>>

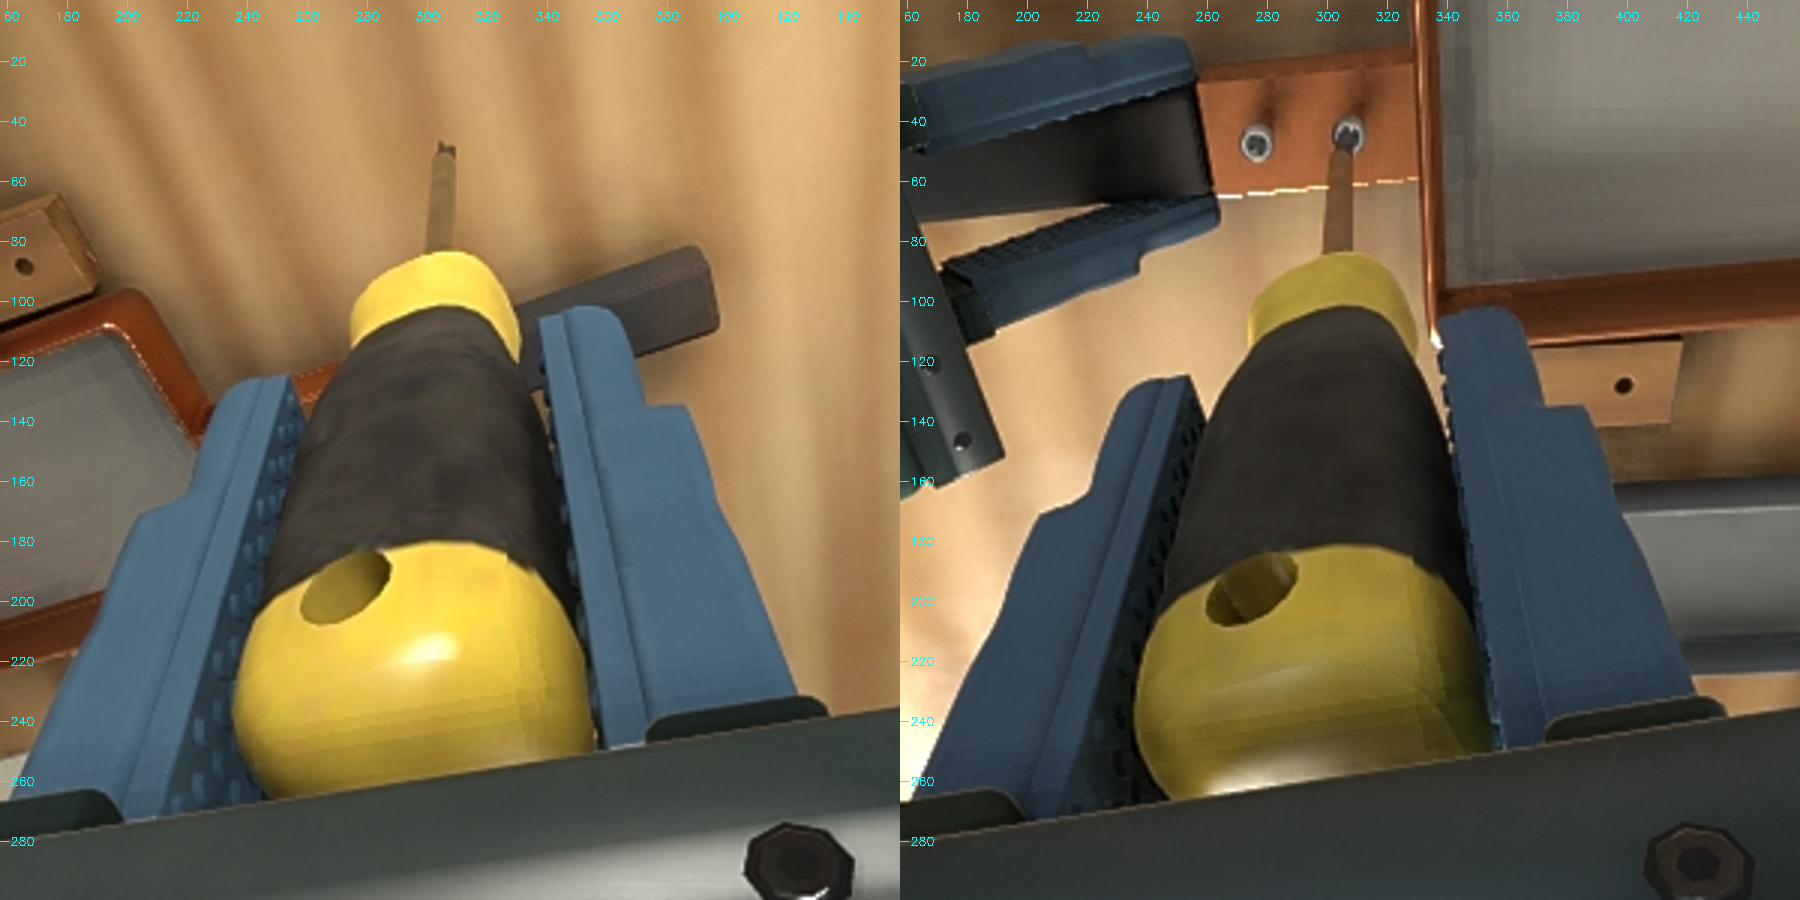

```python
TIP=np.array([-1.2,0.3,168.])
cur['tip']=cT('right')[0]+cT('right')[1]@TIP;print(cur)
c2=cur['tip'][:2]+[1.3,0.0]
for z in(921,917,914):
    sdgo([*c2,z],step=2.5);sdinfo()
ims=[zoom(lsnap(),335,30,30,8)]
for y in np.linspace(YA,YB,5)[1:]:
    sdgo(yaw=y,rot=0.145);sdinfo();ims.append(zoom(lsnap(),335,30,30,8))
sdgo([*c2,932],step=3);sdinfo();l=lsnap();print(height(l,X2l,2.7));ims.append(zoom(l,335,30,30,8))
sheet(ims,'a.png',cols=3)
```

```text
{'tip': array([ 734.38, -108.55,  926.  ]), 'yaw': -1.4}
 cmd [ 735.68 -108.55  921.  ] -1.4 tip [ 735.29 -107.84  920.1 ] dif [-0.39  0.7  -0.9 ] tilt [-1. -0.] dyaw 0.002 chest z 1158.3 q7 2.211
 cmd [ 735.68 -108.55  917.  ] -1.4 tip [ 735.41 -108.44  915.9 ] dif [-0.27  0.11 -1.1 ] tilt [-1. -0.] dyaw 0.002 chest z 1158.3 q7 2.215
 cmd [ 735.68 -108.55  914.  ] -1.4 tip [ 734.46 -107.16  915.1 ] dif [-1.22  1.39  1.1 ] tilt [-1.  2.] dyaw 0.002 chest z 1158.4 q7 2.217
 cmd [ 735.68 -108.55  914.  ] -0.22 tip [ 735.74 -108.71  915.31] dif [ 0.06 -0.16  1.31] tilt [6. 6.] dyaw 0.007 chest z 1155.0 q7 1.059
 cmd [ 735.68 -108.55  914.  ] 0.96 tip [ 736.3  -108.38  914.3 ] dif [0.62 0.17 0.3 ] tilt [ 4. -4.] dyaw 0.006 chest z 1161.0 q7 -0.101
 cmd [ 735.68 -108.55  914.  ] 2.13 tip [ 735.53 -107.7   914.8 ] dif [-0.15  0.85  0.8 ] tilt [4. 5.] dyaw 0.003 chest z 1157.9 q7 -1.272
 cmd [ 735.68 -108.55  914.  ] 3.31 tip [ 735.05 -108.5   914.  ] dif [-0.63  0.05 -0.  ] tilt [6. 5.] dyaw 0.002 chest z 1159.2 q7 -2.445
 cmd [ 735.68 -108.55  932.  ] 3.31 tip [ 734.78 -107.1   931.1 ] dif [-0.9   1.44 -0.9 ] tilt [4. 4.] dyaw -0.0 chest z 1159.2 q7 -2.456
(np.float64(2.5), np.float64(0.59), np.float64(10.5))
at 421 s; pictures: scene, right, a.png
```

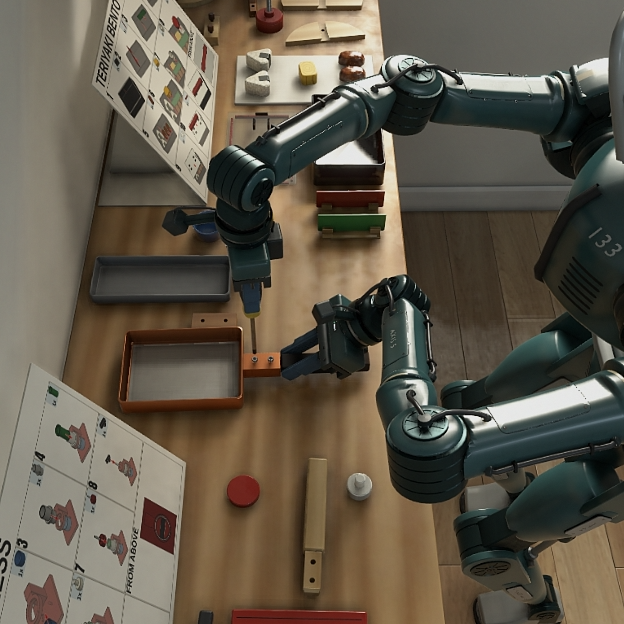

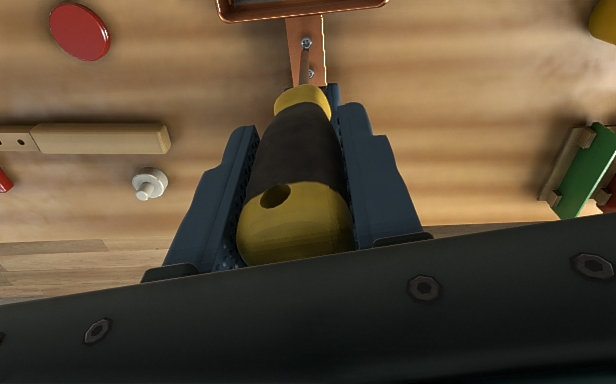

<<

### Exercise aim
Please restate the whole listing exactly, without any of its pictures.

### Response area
```python
TIP=np.array([-1.2,0.3,168.])
cur['tip']=cT('right')[0]+cT('right')[1]@TIP;print(cur)
c2=cur['tip'][:2]+[1.3,0.0]
for z in(921,917,914):
    sdgo([*c2,z],step=2.5);sdinfo()
ims=[zoom(lsnap(),335,30,30,8)]
for y in np.linspace(YA,YB,5)[1:]:
    sdgo(yaw=y,rot=0.145);sdinfo();ims.append(zoom(lsnap(),335,30,30,8))
sdgo([*c2,932],step=3);sdinfo();l=lsnap();print(height(l,X2l,2.7));ims.append(zoom(l,335,30,30,8))
sheet(ims,'a.png',cols=3)
```

```text
{'tip': array([ 734.38, -108.55,  926.  ]), 'yaw': -1.4}
 cmd [ 735.68 -108.55  921.  ] -1.4 tip [ 735.29 -107.84  920.1 ] dif [-0.39  0.7  -0.9 ] tilt [-1. -0.] dyaw 0.002 chest z 1158.3 q7 2.211
 cmd [ 735.68 -108.55  917.  ] -1.4 tip [ 735.41 -108.44  915.9 ] dif [-0.27  0.11 -1.1 ] tilt [-1. -0.] dyaw 0.002 chest z 1158.3 q7 2.215
 cmd [ 735.68 -108.55  914.  ] -1.4 tip [ 734.46 -107.16  915.1 ] dif [-1.22  1.39  1.1 ] tilt [-1.  2.] dyaw 0.002 chest z 1158.4 q7 2.217
 cmd [ 735.68 -108.55  914.  ] -0.22 tip [ 735.74 -108.71  915.31] dif [ 0.06 -0.16  1.31] tilt [6. 6.] dyaw 0.007 chest z 1155.0 q7 1.059
 cmd [ 735.68 -108.55  914.  ] 0.96 tip [ 736.3  -108.38  914.3 ] dif [0.62 0.17 0.3 ] tilt [ 4. -4.] dyaw 0.006 chest z 1161.0 q7 -0.101
 cmd [ 735.68 -108.55  914.  ] 2.13 tip [ 735.53 -107.7   914.8 ] dif [-0.15  0.85  0.8 ] tilt [4. 5.] dyaw 0.003 chest z 1157.9 q7 -1.272
 cmd [ 735.68 -108.55  914.  ] 3.31 tip [ 735.05 -108.5   914.  ] dif [-0.63  0.05 -0.  ] tilt [6. 5.] dyaw 0.002 chest z 1159.2 q7 -2.445
 cmd [ 735.68 -108.55  932.  ] 3.31 tip [ 734.78 -107.1   931.1 ] dif [-0.9   1.44 -0.9 ] tilt [4. 4.] dyaw -0.0 chest z 1159.2 q7 -2.456
(np.float64(2.5), np.float64(0.59), np.float64(10.5))
at 421 s; pictures: scene, right, a.png
```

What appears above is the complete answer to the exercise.